Preeclampsia is a multisystem disorder of pregnancy which manifests as hypertension, proteinuria, and/or other end organ damage as a result of endothelial dysfunction, and occurs in 3–5% of all pregnancies . Aside from its high prevalence, preeclampsia accounts for 10–30% of all preterm deliveries in developed countries [2, 3]. HELLP syndrome (hemolysis, elevated liver enzymes, and low platelets) is a severe variant of preeclampsia. Hematologist are often consulted because of thrombocytopenia and microangiopathy. First defined by Weinstein in 1982, HELLP syndrome has a reported incidence of up to 0.8% of all pregnancies . For classic HELLP syndrome the Tennessee and Mississippi classifications propose clinical criteria using platelet count, lactate dehydrogenase (LDH) levels, bilirubin and aspartate aminotransferase (AST) with or without alanine aminotransferase (ALT) levels to establish the diagnosis (Table 1) [5, 6]. It is further acknowledged that many women with preeclampsia may have some but not all of these laboratory findings such as isolated thrombocytopenia or elevated liver enzymes without the classic disease. These women are categorized as “impending,” “partial”, “incomplete” or “atypical” HELLP and the criterion for this disease process varies [7, 8]

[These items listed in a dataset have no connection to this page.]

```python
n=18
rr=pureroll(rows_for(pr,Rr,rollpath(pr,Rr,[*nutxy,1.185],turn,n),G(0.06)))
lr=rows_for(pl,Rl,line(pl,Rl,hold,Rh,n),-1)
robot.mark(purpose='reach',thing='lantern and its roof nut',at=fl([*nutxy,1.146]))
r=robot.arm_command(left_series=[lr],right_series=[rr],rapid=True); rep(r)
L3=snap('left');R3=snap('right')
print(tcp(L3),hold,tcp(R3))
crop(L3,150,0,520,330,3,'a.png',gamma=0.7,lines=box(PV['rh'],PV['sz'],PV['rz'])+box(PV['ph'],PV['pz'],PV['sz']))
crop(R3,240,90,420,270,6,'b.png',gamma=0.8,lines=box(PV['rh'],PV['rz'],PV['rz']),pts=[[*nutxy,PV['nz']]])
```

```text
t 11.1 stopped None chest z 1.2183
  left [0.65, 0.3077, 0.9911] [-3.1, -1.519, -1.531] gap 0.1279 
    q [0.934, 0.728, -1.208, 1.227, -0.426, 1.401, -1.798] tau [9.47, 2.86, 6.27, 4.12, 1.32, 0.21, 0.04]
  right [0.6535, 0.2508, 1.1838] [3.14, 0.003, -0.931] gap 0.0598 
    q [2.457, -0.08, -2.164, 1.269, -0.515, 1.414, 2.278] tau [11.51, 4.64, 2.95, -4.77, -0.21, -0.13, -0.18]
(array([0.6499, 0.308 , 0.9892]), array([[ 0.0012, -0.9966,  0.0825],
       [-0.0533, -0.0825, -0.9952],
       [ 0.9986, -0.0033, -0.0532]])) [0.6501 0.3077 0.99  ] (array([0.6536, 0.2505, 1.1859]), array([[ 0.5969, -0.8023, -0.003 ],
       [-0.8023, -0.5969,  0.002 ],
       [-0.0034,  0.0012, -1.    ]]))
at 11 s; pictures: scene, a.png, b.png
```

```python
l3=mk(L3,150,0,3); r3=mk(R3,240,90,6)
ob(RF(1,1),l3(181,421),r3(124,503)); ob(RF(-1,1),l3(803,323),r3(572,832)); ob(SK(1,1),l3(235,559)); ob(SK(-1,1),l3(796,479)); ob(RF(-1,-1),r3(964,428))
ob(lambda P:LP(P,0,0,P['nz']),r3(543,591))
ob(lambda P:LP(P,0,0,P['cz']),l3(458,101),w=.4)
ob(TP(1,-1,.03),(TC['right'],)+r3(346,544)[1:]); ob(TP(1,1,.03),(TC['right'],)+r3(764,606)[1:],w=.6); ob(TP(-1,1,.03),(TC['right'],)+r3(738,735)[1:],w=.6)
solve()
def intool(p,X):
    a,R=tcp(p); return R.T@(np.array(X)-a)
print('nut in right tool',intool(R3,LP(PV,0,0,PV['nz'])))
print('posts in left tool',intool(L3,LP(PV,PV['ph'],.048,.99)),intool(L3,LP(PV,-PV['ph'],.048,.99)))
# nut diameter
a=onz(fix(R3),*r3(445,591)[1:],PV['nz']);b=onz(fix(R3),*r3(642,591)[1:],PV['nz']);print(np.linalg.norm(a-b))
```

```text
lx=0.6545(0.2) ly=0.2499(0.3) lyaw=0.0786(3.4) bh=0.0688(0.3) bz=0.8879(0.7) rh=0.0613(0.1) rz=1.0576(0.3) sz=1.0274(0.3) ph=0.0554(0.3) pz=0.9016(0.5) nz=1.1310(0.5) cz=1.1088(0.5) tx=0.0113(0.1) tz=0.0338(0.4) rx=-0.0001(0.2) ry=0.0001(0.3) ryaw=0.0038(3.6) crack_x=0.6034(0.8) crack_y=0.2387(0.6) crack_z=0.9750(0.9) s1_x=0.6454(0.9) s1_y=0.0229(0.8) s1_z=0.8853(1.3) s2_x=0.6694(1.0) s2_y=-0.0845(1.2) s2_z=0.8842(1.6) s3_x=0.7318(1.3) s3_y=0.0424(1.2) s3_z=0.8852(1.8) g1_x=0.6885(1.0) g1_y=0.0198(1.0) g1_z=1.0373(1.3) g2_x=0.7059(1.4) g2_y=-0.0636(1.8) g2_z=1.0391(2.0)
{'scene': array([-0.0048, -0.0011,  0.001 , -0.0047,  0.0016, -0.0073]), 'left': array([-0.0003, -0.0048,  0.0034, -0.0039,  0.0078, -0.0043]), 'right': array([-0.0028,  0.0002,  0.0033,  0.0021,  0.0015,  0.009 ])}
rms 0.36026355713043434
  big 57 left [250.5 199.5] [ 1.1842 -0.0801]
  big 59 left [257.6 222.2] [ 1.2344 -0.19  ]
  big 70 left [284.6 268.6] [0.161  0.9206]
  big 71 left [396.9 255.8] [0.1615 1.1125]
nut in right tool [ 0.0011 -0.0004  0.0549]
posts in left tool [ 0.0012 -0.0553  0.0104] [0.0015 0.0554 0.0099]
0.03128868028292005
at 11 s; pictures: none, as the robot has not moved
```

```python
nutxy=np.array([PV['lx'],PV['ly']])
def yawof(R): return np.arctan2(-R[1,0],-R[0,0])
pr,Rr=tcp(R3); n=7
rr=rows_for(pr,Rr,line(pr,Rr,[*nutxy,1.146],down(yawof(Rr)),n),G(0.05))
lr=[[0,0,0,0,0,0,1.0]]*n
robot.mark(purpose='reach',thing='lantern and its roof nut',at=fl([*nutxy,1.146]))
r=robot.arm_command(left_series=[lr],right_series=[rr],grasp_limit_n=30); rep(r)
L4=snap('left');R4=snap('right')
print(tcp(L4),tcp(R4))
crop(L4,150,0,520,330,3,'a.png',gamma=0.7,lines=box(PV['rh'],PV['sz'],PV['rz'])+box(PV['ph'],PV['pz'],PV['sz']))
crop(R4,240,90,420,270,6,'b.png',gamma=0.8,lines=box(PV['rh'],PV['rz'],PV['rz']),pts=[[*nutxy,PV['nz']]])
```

HELLP syndrome may result in severe morbidity and mortality to both the mother and fetus. Disseminated intravascular coagulopathy is the most frequent severe maternal complication followed by hepatic rupture and bleeding . Delivery is the treatment of choice, but preterm delivery may have severe consequences to the neonate. Neonatal mortality and morbidity are significantly higher if the fetus is delivered before 34 weeks . Treatment of HELLP prior to delivery is largely supportive and consists of fetal monitoring, steroids to increase fetal lung maturity, magnesium sulfate for maternal seizure prophylaxis, and pharmacologic management of hypertension [10–12].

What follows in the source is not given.